Until 2005, state and federal agriculture officials had hoped to eradicate the disease by cutting down infected trees and up to 250 acres of surrounding trees that had been exposed to the disease.
After Hurricane Wilma blew threw the state on Oct. 24, 2005, state and federal officials agreed the disease had spread too widely to be eradicated.
“The biggest concern is that the wind is going to spread canker,” said David Wheeler, a member of the Florida Citrus Commission and a Lake Placid-based grower.
“We’ve not had enough wind to do damage” to the citrus crop itself, he said.
Citrus trees are particularly vulnerable to canker this time of the year when they are sprouting young leaves and twigs, said Jay Clark, a Wauchula grower and former Citrus Mutual president.

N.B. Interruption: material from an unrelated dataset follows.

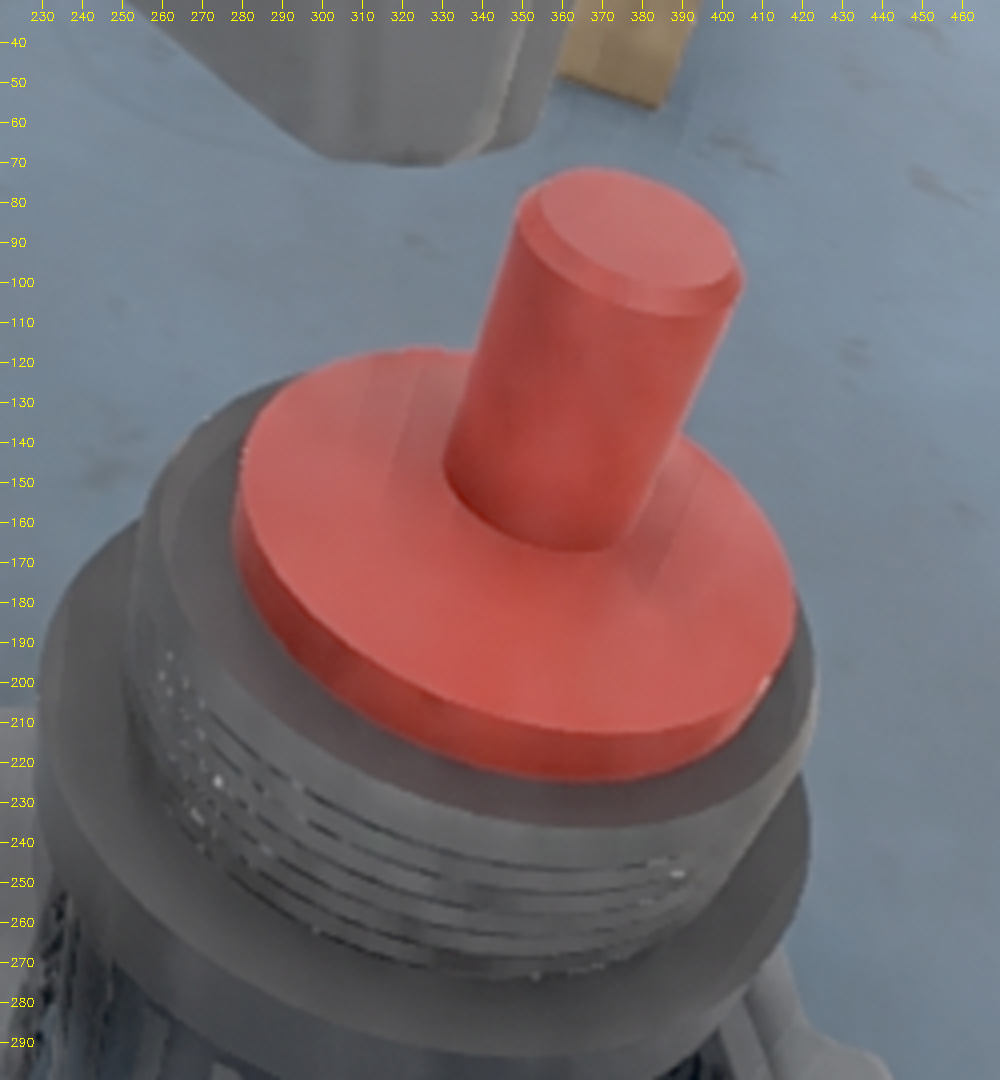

But growers won’t likely know the extent of the canker spread until next year because lesions on fruit and leaves, the visible signs of the disease, often don’t appear for many months after initial infection.
Fay may turn out to be particularly bad news for growers in the Indian River area, the world’s largest grapefruit-growing region. The storm on Tuesday took an unexpected turn to the east into that area.
Grapefruit is the most susceptible citrus variety to canker.
In Southwest Florida, where Fay made landfall, growers reported little damage, said Ron Hamel, the chief executive of the Gulf Citrus Growers Association in LaBelle, which represents growers in Charlotte, Collier, Glades, Hendry and Lee counties.
Reports for the association’s growers indicated rainfall of 7 to 10 inches and little wind damage, he said.
“They felt they could manage that amount (of water) over the next day or two. It’s not a threat,” Hamel said of the rainfall.
What little fruit blown off the tree happened along the borders in groves.
Data from the Florida Automated Weather Network’s Immokalee station showed average wind speeds topped out at 32 mph at 10 a.m. Tuesday with the biggest gust at nearly 52 mph an hour earlier.
The highest average wind at the Clewiston station reached 54 mph at 11 a.m. with gusts of nearly 67 mph.
By 5 p.m., winds had died down to 27 mph in Fort Pierce, 26 in Frostproof and below 20 mph in most other areas of South Florida, the network reported.